= James Sherren =

British surgeon (1872–1945)

James Sherren (31 October 1872 – 29 October 1945) was a British surgeon. Two medical terms related to appendicitis — a diagnostic sign and a conservative treatment regimen — bear his name.

==Biography==
Sherren was born in 1872 in Weymouth, Dorset. His father was a printer and publisher. Sherren attended Weymouth College. He went to sea and became a Master Mariner before continuing his education at London Hospital Medical College. He trained and worked as a surgeon at The London Hospital. In 1901, Sherren agreed to surgically divide two nerves in the arm of colleague Henry Head so that they could study the evolution of Head's recovery. Sherren and Head published three books together, one of them also co-authored by W. H. R. Rivers.

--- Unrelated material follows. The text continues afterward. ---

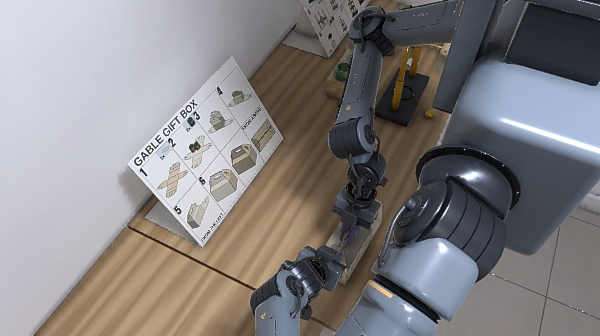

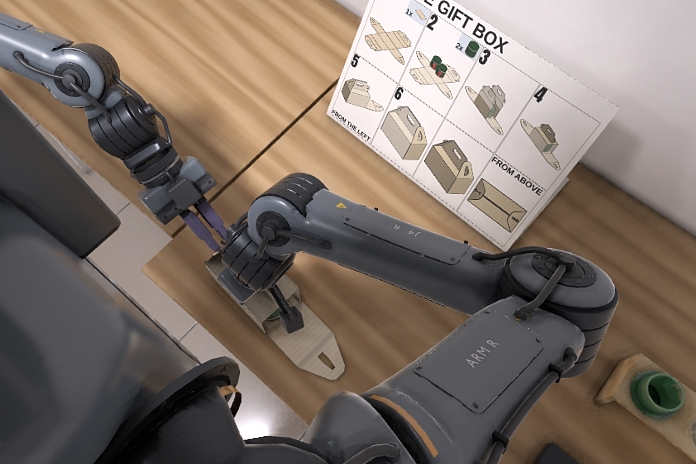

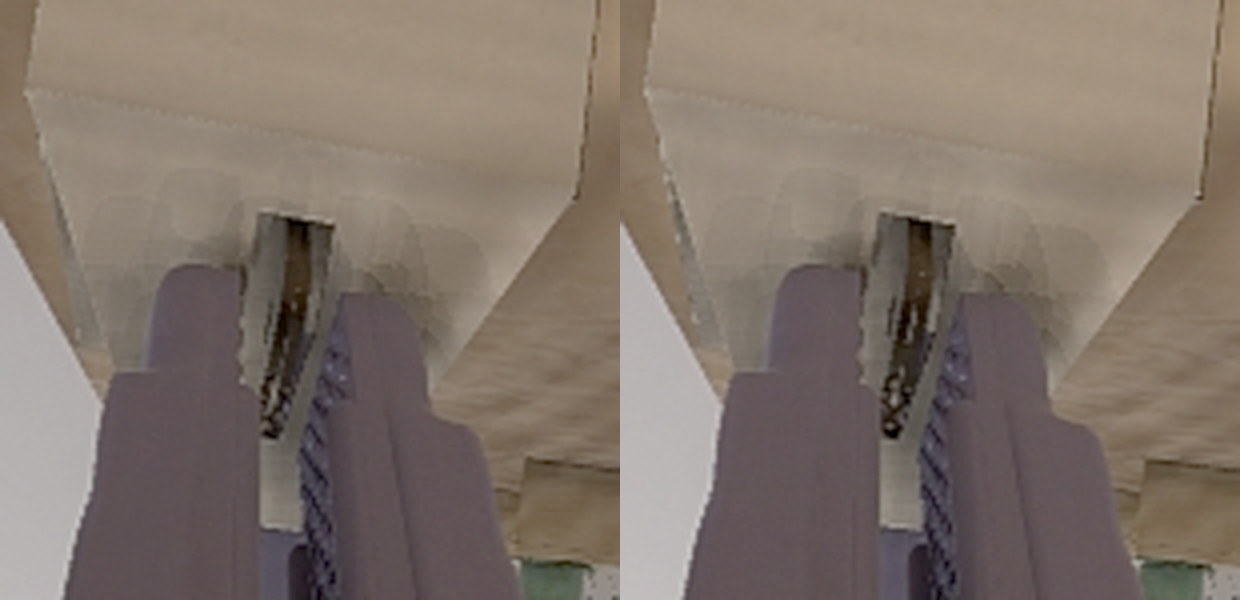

Sherren served with the War Office during World War I and rose to the rank of colonel. He was appointed a CBE designation in 1919. In London, his notable patients included author Florence Dugdale, the wife of Thomas Hardy. Sherren operated on Dugdale for a mass in her neck. In the mid-1920s, Sherren quit his hospital practice to become a ship's surgeon. He died in 1945 at Broadstone, Dorset after an extended illness. His survivors included his widow, three sons, and two daughters.

==Legacy==
A diagnostic sign in appendicitis (known as Sherren's triangle) is named for him. Sherren's triangle represents the area bounded by the anterior superior iliac spine, the pubic symphysis and the navel. Hyperesthesia (increased sensitivity to touch) in this area is a potential sign of appendicitis. Ochsner-Sherren treatment, which is the conservative (non-surgical) management of appendicitis, is also named after him.